首都の巨大インフラ、東京メトロを支えるiPad(2/2)
FUNQ
- 2016年09月07日
(前編はこちら
首都の巨大インフラ、東京メトロを支えるiPad(1/2))
改札や案内所で使われるiPadは870台
iPadが活躍するのは深夜の点検時だけではない。
駅構内の改札や案内所でもiPadが活躍している。こちらの導入台数は非常に多く、改札への設置数は全路線合計で870台となっている。
「最近ではお客様の多くがスマホを持って情報を検索されます。なのに、ご案内する駅員がインターネットでの検索もできないような状態では、正確でタイムリーなご案内は難しいというのが正直なところです。しかし、パソコンでは画面をお見せするのが難しい。iPadならネットで検索しつつスマホより大きな画面をお客様に見ていただくことができます」と、案内ご担当の方。
「よくご質問を受ける飲食店やお店についての情報も事前に確認しておきます。

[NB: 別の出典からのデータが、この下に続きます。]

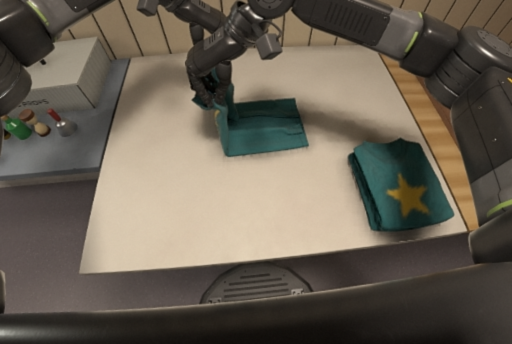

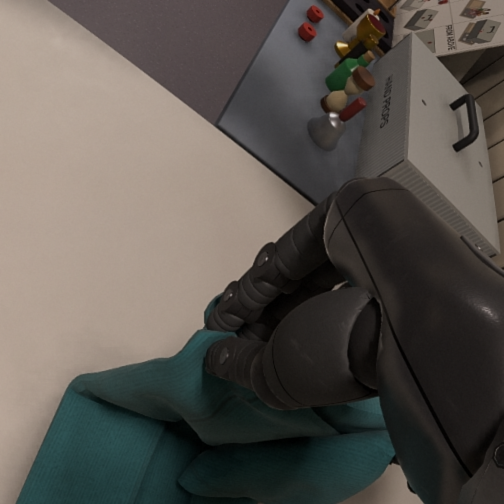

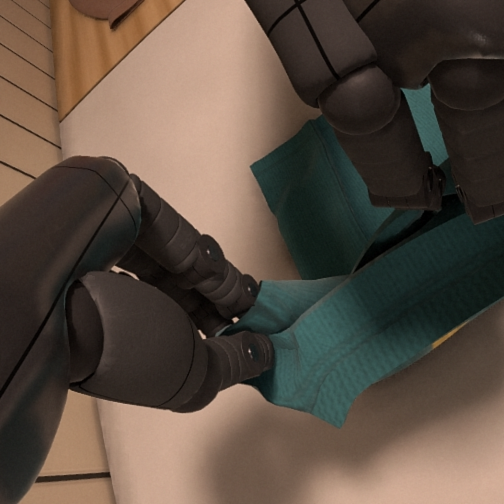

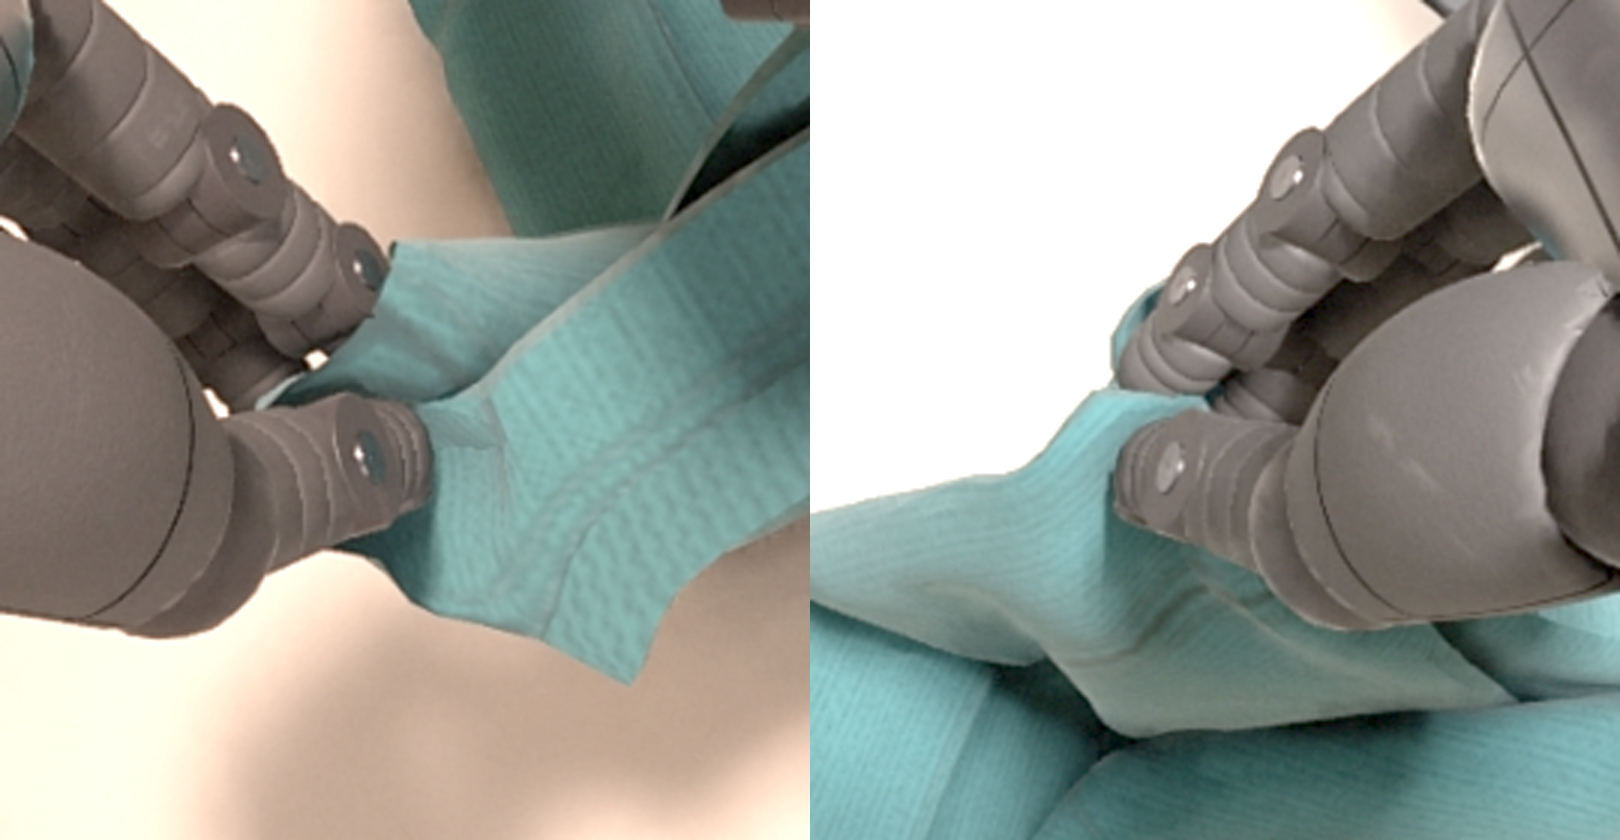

勤務している駅の周りの道は極力歩いてまわりお客様からご質問があった時にきちんと対応できるように準備をしています。もちろん、東京メトロのウェブサイトも使います」
翻訳アプリがとっても活用されている
東京メトロのウェブサイトを使って案内をすることも多い。路線案内、運行状況の確認、乗り換えの検索などができる。また、多言語対応が進められており、日本語、英語、韓国語、中国語の簡体字と繁体字、タイ語に対応している。
「すべての駅員が、英語が得意なわけではありません。また、駅には本当に色々な国の方がいらっしゃるので、英語が通じるとは限りません。スペイン語などを使われる方も多いですし、今は中国語圏の方は非常に増えています。そんな時にiPad の翻訳系のアプリは、意思疎通に本当に役に立ちます。東京では、2020年の東京オリンピック開催に向けて、海外からのお客様がさらに増えていくことが予想されています。そんな中、従来の仕組みに加え、必要に応じて様々なツールを活用することが重要だと考えています。」
もちろん、案内ブースでも使われる「従来は窓口で質問を受けて、事務所にあるパソコンで調べたりしていました。iPadならお客様に直接画面をご覧いただくこともできます。言葉が通じない場合などにも便利です」とのこと。
使われている地図は案内用に独自に作り込まれているもの。地下鉄の出入り口や、よく聞かれる店などが書き込まれている。また、実際に担当している駅の周りを歩いて、新たにオープンした店についての情報を集めたりもするという。
独自アプリが安定動作するiPadだからこそ
今回の取材では、東京メトロさんのご協力をいただいて、普通は入れない夜間の線路内に入ったり、駅係員の方にお話を聞くことができた。
本当に巨大で、営業中は少しの間も止まることができず、絶対に正確に動き続けているインフラである地下鉄。終電から始発までのわずか3時間の静謐な空間が、都市の真下にあることを初めて知った。
その総延長195.1kmの保守点検にiPadが大きな役割を果たしていた。
柔軟に独自アプリを作り、安定動作させることができるというiPadのビジネス面でのメリットを見ることもできた。多くの人がiPhoneを使っているので、特別な訓練なしに直感的にiPadを使えるというメリットも大きいそうだ。
保守点検側では、以前存在した保守点検に関する膨大な書類をiPadに集約できたことが多いという。以前は点検を終えてから事務所に戻って長時間かけて書類を書いていたが、今は点検した場所でそのまま記入できるという点においてiPadが大きく効率化を果たしているという。
iBeaconで自動的に位置が記録されるなど、間違いが起こりにくいというのもメリットだし、万一何かあった時にも、その場所はどういう保守点検を受けた場所なのか、瞬時に把握できるというのも利便性を大きく向上させているという。
鉄道系では、東京メトロが率先してiPadを採用したため、他社もiPadを使うケースが増えているという。
駅構内での案内にもiPadが多用されている。次に東京メトロに乗る時には、ぜひそういった部分にも注目してみていただきたい。